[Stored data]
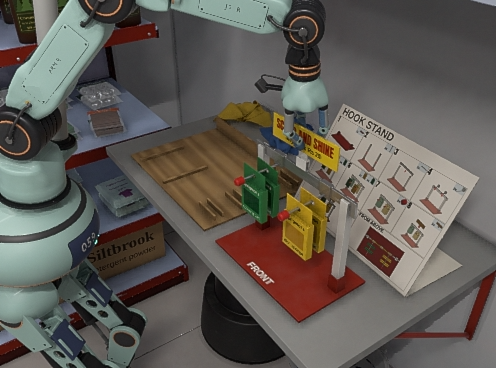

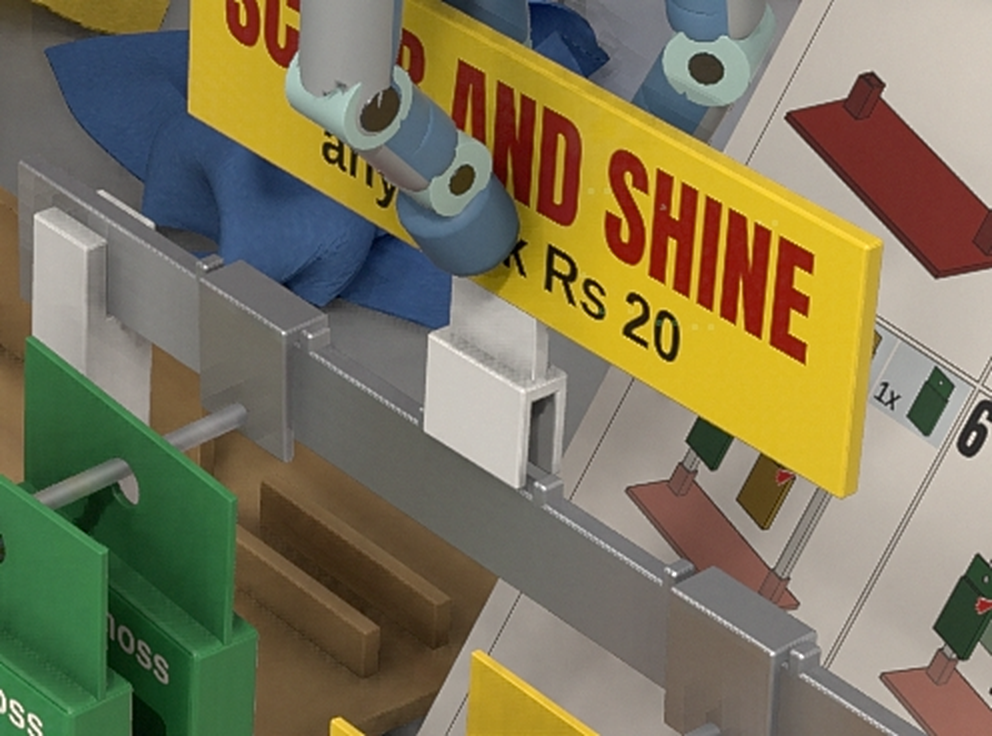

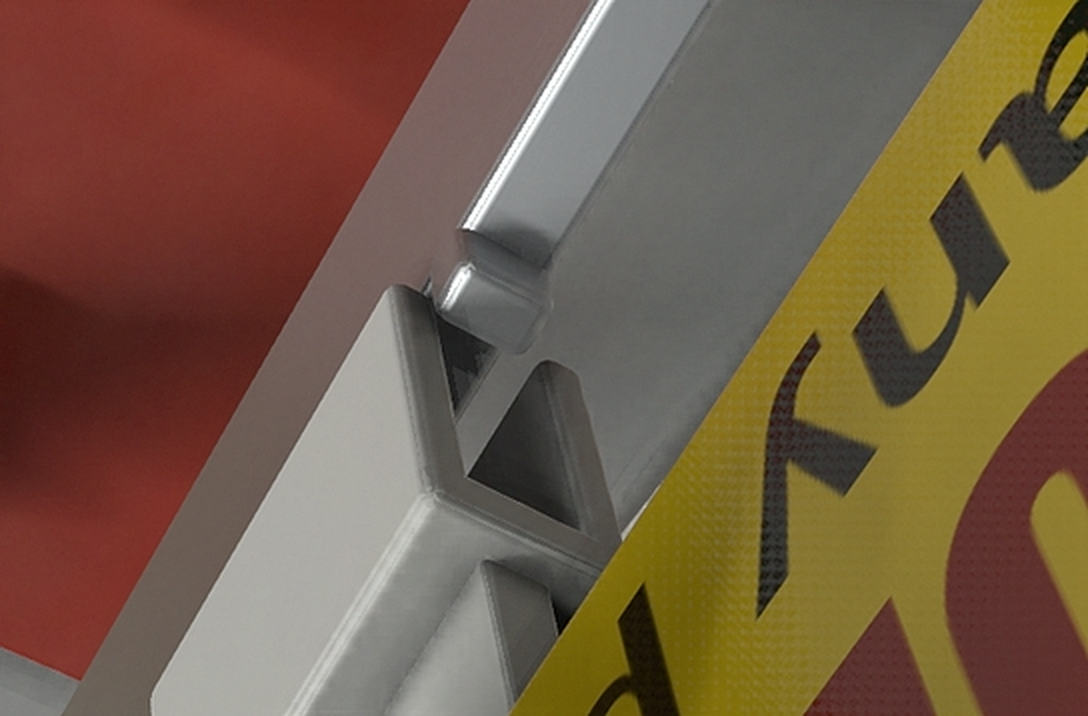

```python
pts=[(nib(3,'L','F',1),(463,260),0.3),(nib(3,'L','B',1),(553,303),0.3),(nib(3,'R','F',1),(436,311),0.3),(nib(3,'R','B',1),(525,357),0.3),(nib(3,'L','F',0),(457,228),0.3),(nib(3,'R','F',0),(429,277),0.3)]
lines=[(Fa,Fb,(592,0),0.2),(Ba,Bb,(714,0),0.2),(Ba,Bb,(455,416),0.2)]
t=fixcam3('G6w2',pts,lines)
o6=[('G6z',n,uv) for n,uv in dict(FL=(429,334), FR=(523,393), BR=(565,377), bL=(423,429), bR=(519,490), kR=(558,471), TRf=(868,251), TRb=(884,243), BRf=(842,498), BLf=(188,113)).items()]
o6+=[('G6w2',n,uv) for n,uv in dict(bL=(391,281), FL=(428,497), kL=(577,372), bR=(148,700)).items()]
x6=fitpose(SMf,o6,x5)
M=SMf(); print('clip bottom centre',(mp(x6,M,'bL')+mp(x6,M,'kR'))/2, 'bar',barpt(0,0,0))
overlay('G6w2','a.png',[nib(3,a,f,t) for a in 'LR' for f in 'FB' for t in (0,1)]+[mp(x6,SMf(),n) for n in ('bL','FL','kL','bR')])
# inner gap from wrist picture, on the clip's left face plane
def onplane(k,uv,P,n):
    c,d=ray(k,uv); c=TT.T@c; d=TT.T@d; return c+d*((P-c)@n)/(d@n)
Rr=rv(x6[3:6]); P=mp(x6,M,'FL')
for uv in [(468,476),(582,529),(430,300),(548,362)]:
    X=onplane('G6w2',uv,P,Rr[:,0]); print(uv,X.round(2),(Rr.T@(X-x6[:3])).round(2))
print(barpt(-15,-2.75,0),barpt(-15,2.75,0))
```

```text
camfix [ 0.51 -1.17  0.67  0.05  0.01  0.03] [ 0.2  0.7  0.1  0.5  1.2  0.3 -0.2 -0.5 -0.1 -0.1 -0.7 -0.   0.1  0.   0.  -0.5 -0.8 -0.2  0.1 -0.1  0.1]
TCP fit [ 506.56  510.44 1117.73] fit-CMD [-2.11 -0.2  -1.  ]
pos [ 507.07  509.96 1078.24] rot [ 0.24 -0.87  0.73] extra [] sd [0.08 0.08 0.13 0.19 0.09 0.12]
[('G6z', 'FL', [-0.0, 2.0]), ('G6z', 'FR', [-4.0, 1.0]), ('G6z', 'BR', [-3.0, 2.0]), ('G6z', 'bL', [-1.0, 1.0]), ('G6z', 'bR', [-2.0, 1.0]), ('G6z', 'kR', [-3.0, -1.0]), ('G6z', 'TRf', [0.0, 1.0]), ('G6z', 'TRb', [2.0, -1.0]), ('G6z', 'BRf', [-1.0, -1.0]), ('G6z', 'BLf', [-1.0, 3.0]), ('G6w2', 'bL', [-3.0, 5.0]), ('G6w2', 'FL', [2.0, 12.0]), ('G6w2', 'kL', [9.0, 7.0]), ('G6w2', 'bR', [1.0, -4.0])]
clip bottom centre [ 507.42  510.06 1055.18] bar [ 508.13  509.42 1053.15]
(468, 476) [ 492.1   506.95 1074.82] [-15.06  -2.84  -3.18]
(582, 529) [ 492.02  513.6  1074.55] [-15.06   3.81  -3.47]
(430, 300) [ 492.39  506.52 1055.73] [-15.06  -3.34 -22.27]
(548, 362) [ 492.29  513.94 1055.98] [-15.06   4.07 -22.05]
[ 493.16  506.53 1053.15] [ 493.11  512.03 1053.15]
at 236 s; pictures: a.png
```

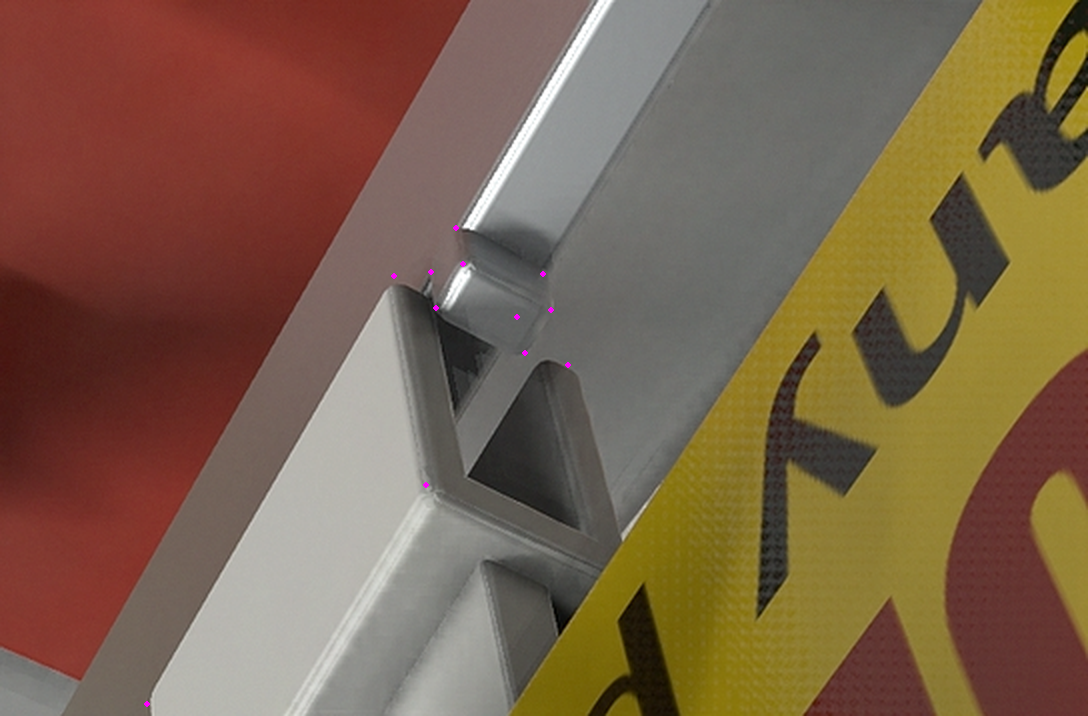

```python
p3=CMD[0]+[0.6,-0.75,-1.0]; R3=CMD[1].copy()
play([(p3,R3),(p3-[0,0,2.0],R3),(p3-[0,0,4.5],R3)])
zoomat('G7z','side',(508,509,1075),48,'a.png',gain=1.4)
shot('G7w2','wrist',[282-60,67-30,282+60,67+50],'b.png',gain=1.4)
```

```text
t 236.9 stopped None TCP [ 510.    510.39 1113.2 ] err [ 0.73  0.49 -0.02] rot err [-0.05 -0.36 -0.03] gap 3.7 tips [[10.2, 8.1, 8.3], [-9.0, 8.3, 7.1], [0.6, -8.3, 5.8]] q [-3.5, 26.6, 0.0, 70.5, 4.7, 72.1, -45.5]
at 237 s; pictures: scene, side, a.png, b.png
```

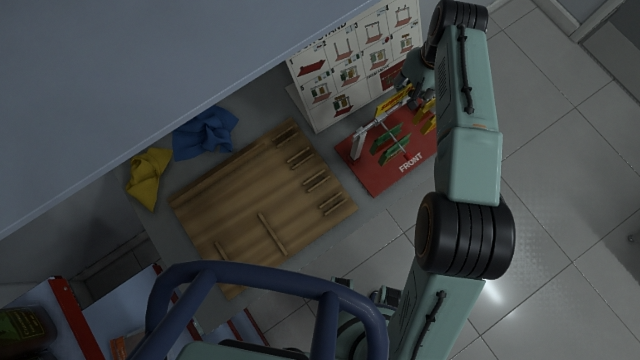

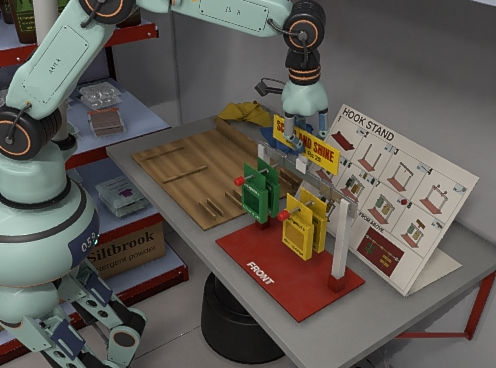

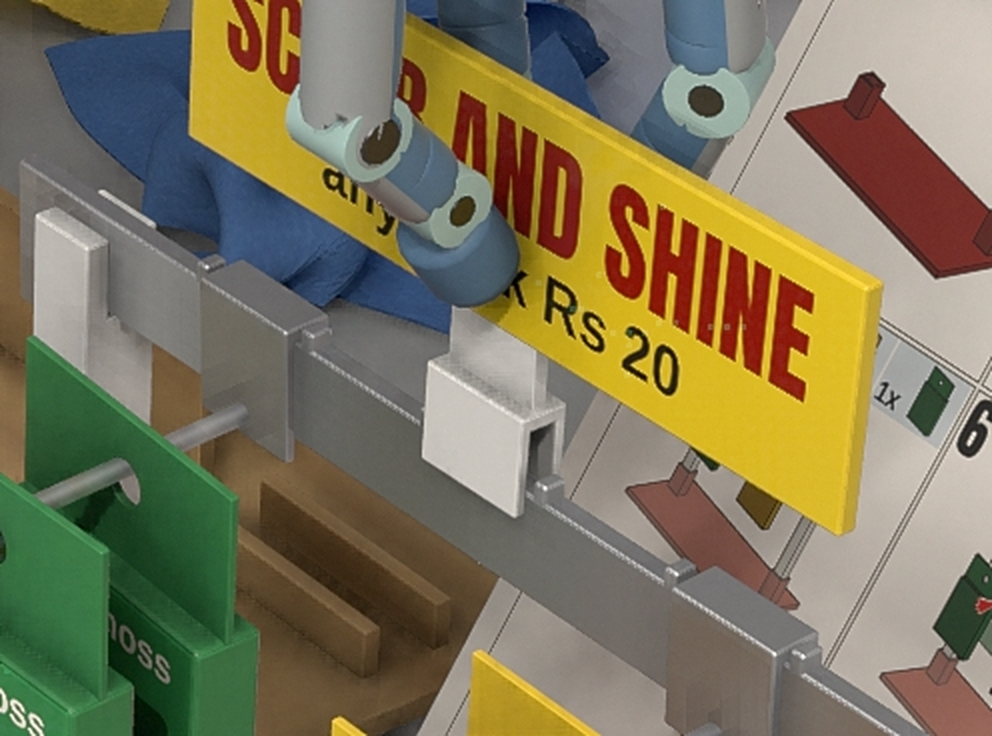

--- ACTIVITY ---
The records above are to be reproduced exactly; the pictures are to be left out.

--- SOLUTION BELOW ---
```python
pts=[(nib(3,'L','F',1),(463,260),0.3),(nib(3,'L','B',1),(553,303),0.3),(nib(3,'R','F',1),(436,311),0.3),(nib(3,'R','B',1),(525,357),0.3),(nib(3,'L','F',0),(457,228),0.3),(nib(3,'R','F',0),(429,277),0.3)]
lines=[(Fa,Fb,(592,0),0.2),(Ba,Bb,(714,0),0.2),(Ba,Bb,(455,416),0.2)]
t=fixcam3('G6w2',pts,lines)
o6=[('G6z',n,uv) for n,uv in dict(FL=(429,334), FR=(523,393), BR=(565,377), bL=(423,429), bR=(519,490), kR=(558,471), TRf=(868,251), TRb=(884,243), BRf=(842,498), BLf=(188,113)).items()]
o6+=[('G6w2',n,uv) for n,uv in dict(bL=(391,281), FL=(428,497), kL=(577,372), bR=(148,700)).items()]
x6=fitpose(SMf,o6,x5)
M=SMf(); print('clip bottom centre',(mp(x6,M,'bL')+mp(x6,M,'kR'))/2, 'bar',barpt(0,0,0))
overlay('G6w2','a.png',[nib(3,a,f,t) for a in 'LR' for f in 'FB' for t in (0,1)]+[mp(x6,SMf(),n) for n in ('bL','FL','kL','bR')])
# inner gap from wrist picture, on the clip's left face plane
def onplane(k,uv,P,n):
    c,d=ray(k,uv); c=TT.T@c; d=TT.T@d; return c+d*((P-c)@n)/(d@n)
Rr=rv(x6[3:6]); P=mp(x6,M,'FL')
for uv in [(468,476),(582,529),(430,300),(548,362)]:
    X=onplane('G6w2',uv,P,Rr[:,0]); print(uv,X.round(2),(Rr.T@(X-x6[:3])).round(2))
print(barpt(-15,-2.75,0),barpt(-15,2.75,0))
```

```text
camfix [ 0.51 -1.17  0.67  0.05  0.01  0.03] [ 0.2  0.7  0.1  0.5  1.2  0.3 -0.2 -0.5 -0.1 -0.1 -0.7 -0.   0.1  0.   0.  -0.5 -0.8 -0.2  0.1 -0.1  0.1]
TCP fit [ 506.56  510.44 1117.73] fit-CMD [-2.11 -0.2  -1.  ]
pos [ 507.07  509.96 1078.24] rot [ 0.24 -0.87  0.73] extra [] sd [0.08 0.08 0.13 0.19 0.09 0.12]
[('G6z', 'FL', [-0.0, 2.0]), ('G6z', 'FR', [-4.0, 1.0]), ('G6z', 'BR', [-3.0, 2.0]), ('G6z', 'bL', [-1.0, 1.0]), ('G6z', 'bR', [-2.0, 1.0]), ('G6z', 'kR', [-3.0, -1.0]), ('G6z', 'TRf', [0.0, 1.0]), ('G6z', 'TRb', [2.0, -1.0]), ('G6z', 'BRf', [-1.0, -1.0]), ('G6z', 'BLf', [-1.0, 3.0]), ('G6w2', 'bL', [-3.0, 5.0]), ('G6w2', 'FL', [2.0, 12.0]), ('G6w2', 'kL', [9.0, 7.0]), ('G6w2', 'bR', [1.0, -4.0])]
clip bottom centre [ 507.42  510.06 1055.18] bar [ 508.13  509.42 1053.15]
(468, 476) [ 492.1   506.95 1074.82] [-15.06  -2.84  -3.18]
(582, 529) [ 492.02  513.6  1074.55] [-15.06   3.81  -3.47]
(430, 300) [ 492.39  506.52 1055.73] [-15.06  -3.34 -22.27]
(548, 362) [ 492.29  513.94 1055.98] [-15.06   4.07 -22.05]
[ 493.16  506.53 1053.15] [ 493.11  512.03 1053.15]
at 236 s; pictures: a.png
```


```python
p3=CMD[0]+[0.6,-0.75,-1.0]; R3=CMD[1].copy()
play([(p3,R3),(p3-[0,0,2.0],R3),(p3-[0,0,4.5],R3)])
zoomat('G7z','side',(508,509,1075),48,'a.png',gain=1.4)
shot('G7w2','wrist',[282-60,67-30,282+60,67+50],'b.png',gain=1.4)
```

```text
t 236.9 stopped None TCP [ 510.    510.39 1113.2 ] err [ 0.73  0.49 -0.02] rot err [-0.05 -0.36 -0.03] gap 3.7 tips [[10.2, 8.1, 8.3], [-9.0, 8.3, 7.1], [0.6, -8.3, 5.8]] q [-3.5, 26.6, 0.0, 70.5, 4.7, 72.1, -45.5]
at 237 s; pictures: scene, side, a.png, b.png
```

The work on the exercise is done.